Die Realität sieht aber zunächst ganz anders aus, als am 28. Oktober 1918 der tschechoslowakische Staat ausgerufen wird.

„Man muss sagen: Das war ein Schock für die Deutschen. Sie hatten zuvor die Stellung des hegemonialen Volkes innegehabt, und nun waren sie eine Minderheit. Die deutschsprachigen Abgeordneten des Reichsrates in Wien schlossen sich daher am 30. Oktober zur Deutsch-Österreichischen Nationalversammlung zusammen. Sie gaben zu verstehen, dass sie dem Staat nicht angehören wollten. In der Folge entstanden vier separate Provinzen in den Grenzgebieten, die mehrheitlich deutsch besiedelt waren. Erst im Laufe des Dezembers 1918 bekam die neue tschechoslowakische Regierung die letzte dieser Provinzen unter ihre Kontrolle“, schildert der Historiker.

Schock für die Deutschen

Diese Kontrolle beruht zunächst meist auf militärische Präsenz. Immer wieder kommt es später aber auch zu zivilem Ungehorsam. Die größten Kundgebungen finden statt, als sich im März 1919 die Nationalversammlung Deutsch-Österreichs konstituiert – und das ohne die Abgeordneten aus Böhmen, Mähren und Österreich-Schlesien:

„Der schlimmste Moment in den tschechisch-deutschen Beziehungen kam am 4. März 1919. Da wurde bei Demonstrationen von Deutschböhmen an mehreren Orten das Feuer eröffnet. Die Folge waren über 50 tote Zivilisten“, so Šebek.

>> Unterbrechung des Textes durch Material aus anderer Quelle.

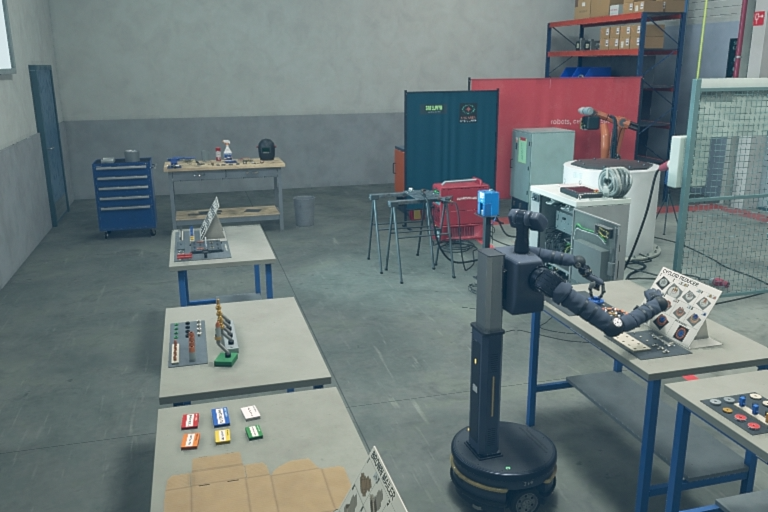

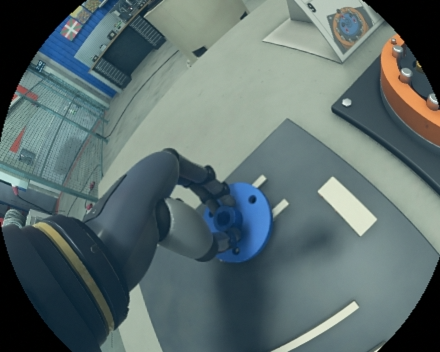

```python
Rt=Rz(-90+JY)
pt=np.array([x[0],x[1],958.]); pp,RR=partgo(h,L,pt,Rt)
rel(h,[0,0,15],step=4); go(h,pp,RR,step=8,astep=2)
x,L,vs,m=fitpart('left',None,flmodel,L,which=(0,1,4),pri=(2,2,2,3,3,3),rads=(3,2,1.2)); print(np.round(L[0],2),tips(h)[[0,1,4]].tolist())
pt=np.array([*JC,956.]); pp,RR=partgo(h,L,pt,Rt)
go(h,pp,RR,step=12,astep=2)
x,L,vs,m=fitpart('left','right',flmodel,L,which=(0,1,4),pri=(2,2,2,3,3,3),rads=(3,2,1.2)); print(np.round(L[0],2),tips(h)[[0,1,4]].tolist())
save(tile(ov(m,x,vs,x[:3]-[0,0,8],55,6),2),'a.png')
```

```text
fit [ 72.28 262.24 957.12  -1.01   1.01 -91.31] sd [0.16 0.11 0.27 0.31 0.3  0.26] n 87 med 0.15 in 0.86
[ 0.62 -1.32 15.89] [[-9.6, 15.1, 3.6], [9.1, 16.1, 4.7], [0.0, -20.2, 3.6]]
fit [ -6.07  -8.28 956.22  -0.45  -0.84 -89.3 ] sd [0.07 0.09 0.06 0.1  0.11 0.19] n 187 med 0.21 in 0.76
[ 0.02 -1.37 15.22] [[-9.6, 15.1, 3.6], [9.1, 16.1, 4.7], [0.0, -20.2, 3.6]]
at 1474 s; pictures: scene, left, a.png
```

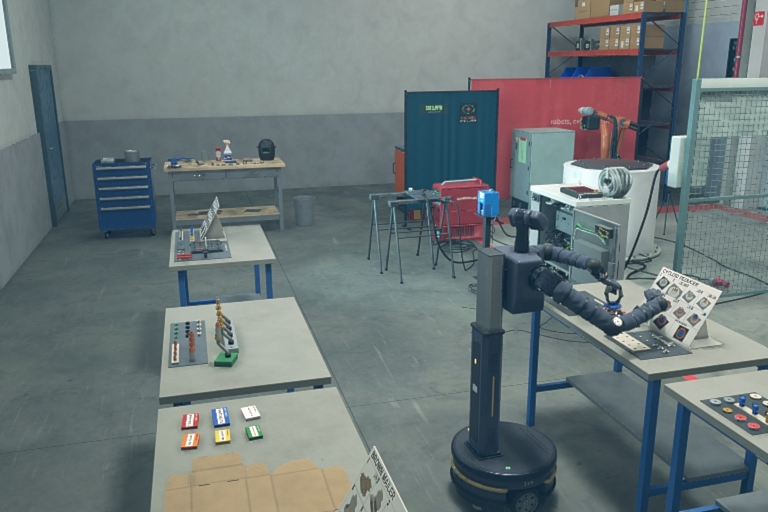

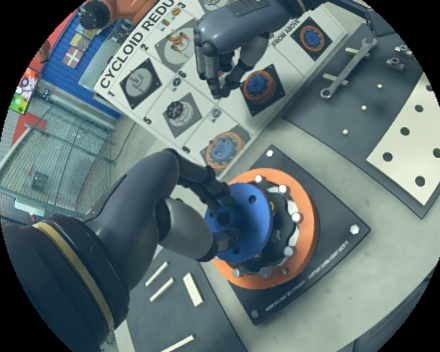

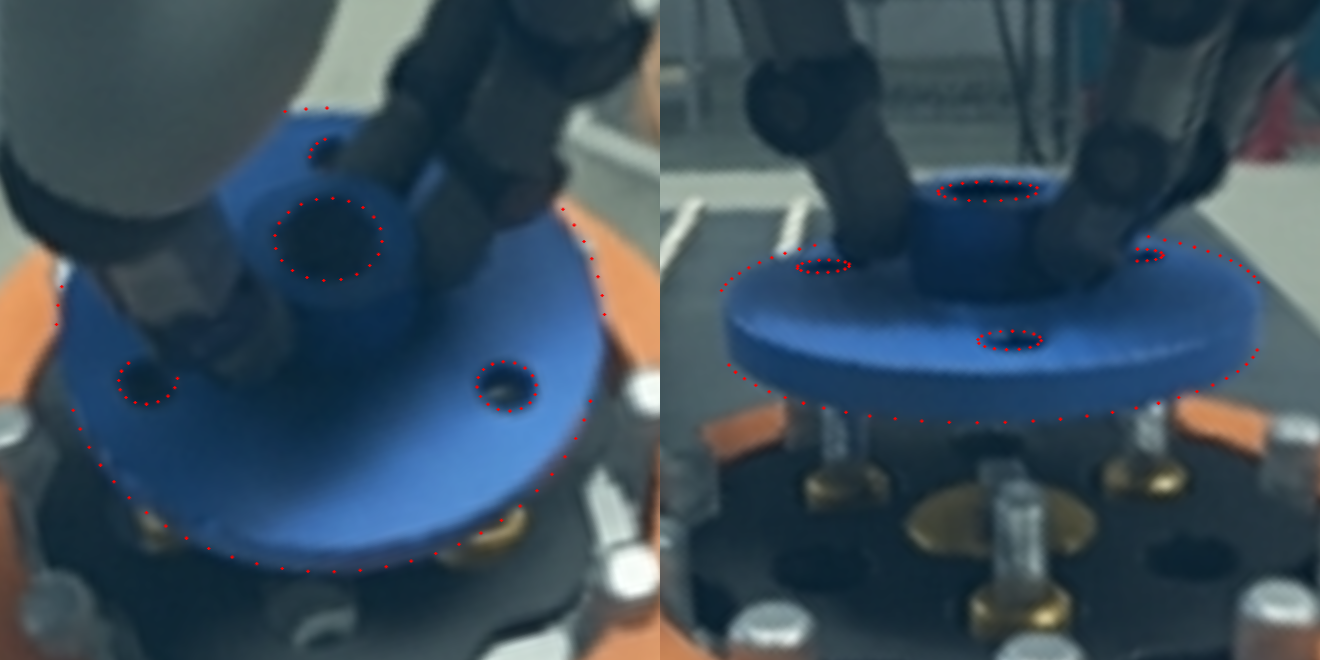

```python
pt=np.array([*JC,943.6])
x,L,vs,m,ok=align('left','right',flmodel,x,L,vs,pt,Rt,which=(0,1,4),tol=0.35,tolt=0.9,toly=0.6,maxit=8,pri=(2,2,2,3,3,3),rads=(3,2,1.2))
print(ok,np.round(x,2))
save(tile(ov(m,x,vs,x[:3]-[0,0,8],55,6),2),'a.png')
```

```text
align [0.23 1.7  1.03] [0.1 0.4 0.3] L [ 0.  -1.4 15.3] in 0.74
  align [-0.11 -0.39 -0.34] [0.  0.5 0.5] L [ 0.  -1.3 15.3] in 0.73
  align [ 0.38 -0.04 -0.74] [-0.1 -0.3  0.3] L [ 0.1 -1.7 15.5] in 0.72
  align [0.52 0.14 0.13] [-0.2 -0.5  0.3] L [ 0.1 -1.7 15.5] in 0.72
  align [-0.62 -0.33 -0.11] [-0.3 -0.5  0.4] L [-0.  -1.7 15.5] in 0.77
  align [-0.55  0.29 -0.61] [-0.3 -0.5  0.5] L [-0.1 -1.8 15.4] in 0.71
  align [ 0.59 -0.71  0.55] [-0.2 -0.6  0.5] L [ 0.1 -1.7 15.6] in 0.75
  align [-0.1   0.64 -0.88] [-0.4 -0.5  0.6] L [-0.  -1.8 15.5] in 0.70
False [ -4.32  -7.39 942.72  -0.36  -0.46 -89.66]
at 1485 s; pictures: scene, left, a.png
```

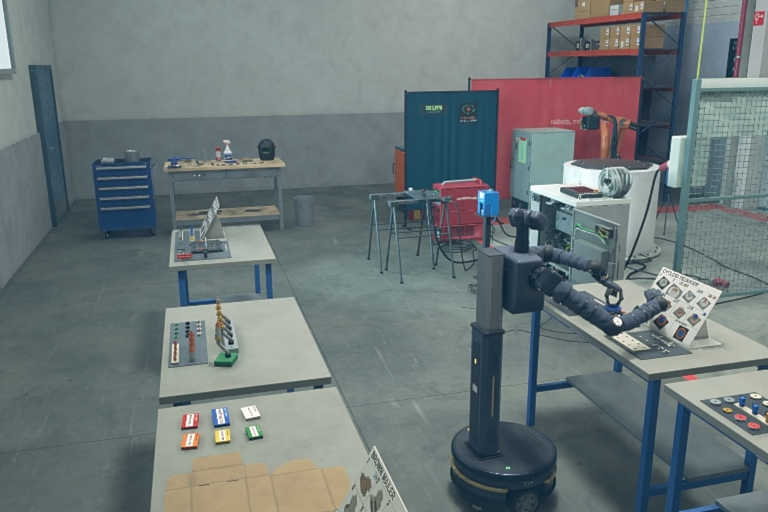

Der Schock darüber sitzt tief bei den Deutschen, obwohl die Verfassung dann letztlich weitreichende Minderheitenrechte garantiert. Im Vergleich zu anderen Staaten sei die Tschechoslowakei ziemlich liberal gewesen, betont Jaroslav Šebek.

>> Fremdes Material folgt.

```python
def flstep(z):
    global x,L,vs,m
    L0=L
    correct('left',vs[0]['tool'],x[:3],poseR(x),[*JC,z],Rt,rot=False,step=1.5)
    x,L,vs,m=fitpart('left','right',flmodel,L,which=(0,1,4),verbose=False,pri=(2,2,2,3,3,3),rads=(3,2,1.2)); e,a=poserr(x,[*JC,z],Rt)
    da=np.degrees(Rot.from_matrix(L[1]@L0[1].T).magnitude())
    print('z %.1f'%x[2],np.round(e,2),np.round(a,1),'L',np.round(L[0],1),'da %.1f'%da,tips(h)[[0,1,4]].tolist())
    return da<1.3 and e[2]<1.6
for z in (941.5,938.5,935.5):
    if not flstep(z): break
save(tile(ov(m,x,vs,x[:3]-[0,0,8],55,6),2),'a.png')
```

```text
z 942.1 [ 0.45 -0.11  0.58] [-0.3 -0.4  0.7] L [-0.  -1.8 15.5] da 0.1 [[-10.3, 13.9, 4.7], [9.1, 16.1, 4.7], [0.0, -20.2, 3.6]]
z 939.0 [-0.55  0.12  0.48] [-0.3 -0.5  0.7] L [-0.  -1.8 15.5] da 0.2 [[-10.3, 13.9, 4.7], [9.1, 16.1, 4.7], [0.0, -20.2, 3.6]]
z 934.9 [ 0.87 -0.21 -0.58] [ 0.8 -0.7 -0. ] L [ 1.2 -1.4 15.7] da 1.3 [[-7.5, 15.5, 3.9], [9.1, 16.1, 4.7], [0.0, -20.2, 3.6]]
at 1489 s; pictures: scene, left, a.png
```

Friedensverhandlungen in St. Germain  (Foto: Public Domain)
„Die deutsche Minderheit hatte zum Beispiel eigene Schulen und sogar eigene Universitäten. Sie konnte sich also auch intellektuell entfalten. Aber natürlich gab es genauso Probleme. Die entstanden unter anderem daraus, dass nicht viele Angehörige von Minderheiten im Staatsdienst beschäftigt waren. So dienten etwa auch in rein deutschen Gemeinden in den Grenzregionen tschechische Beamte, die nicht unbedingt die Sprache der Bewohner sprachen oder sie nur schlecht beherrschten. Vor allem aber waren es keine Deutschen. Das wurde in den 1930er Jahren dann zu einem der Steine des Anstoßes, als Hitler bereits an die Macht gekommen war und den Deutschen die Rückkehr zu nationaler Größe versprach.“

Während die ungelöste Nationalitätenfrage später zu einem Problem wird, geht es 1919 zunächst einmal um die Sicherung des tschechoslowakischen Staatsgebildes. Stichwort: Versailler Friedensverhandlungen.

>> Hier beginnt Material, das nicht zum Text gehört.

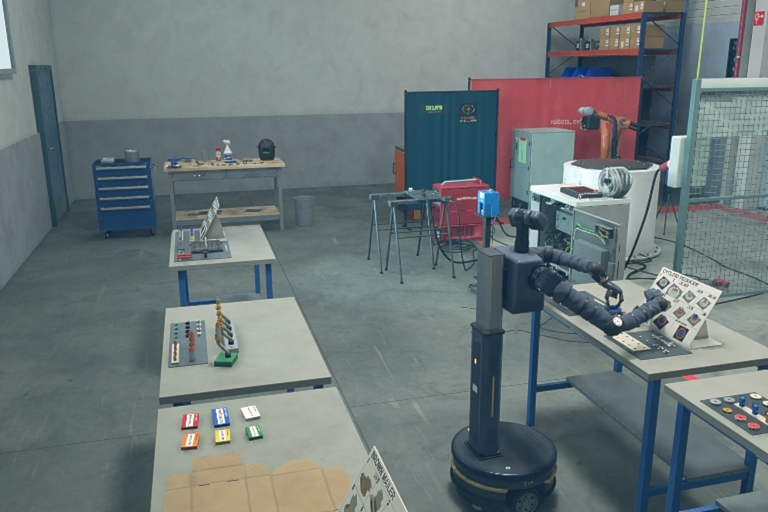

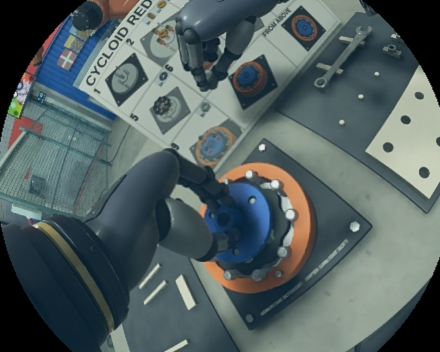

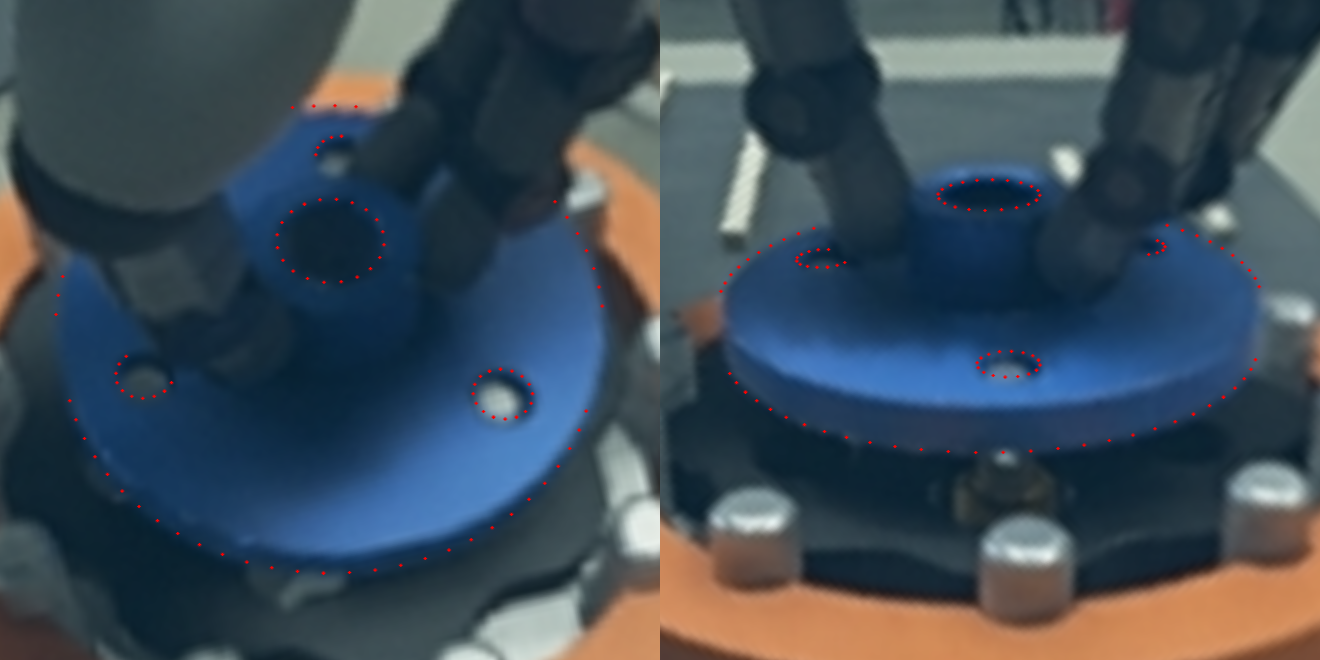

„Erst bei den Friedensverhandlungen in Versailles, St. Germain und Trianon wurde der tschechoslowakische Staat definitiv anerkannt. In Versailles wird vereinbart, dass der Staat von Ungarn nicht nur die Slowakei erhält, sondern auch die Karpaten-Ukraine. Damit waren die Grenzen der Tschechoslowakei festgelegt“, bilanziert der Prager Geschichtswissenschaftler.

Der Vertrag von Trianon besiegelt die Abspaltungen aus dem Königreich Ungarn. Er wird am 4. Juni 1920 unterzeichnet.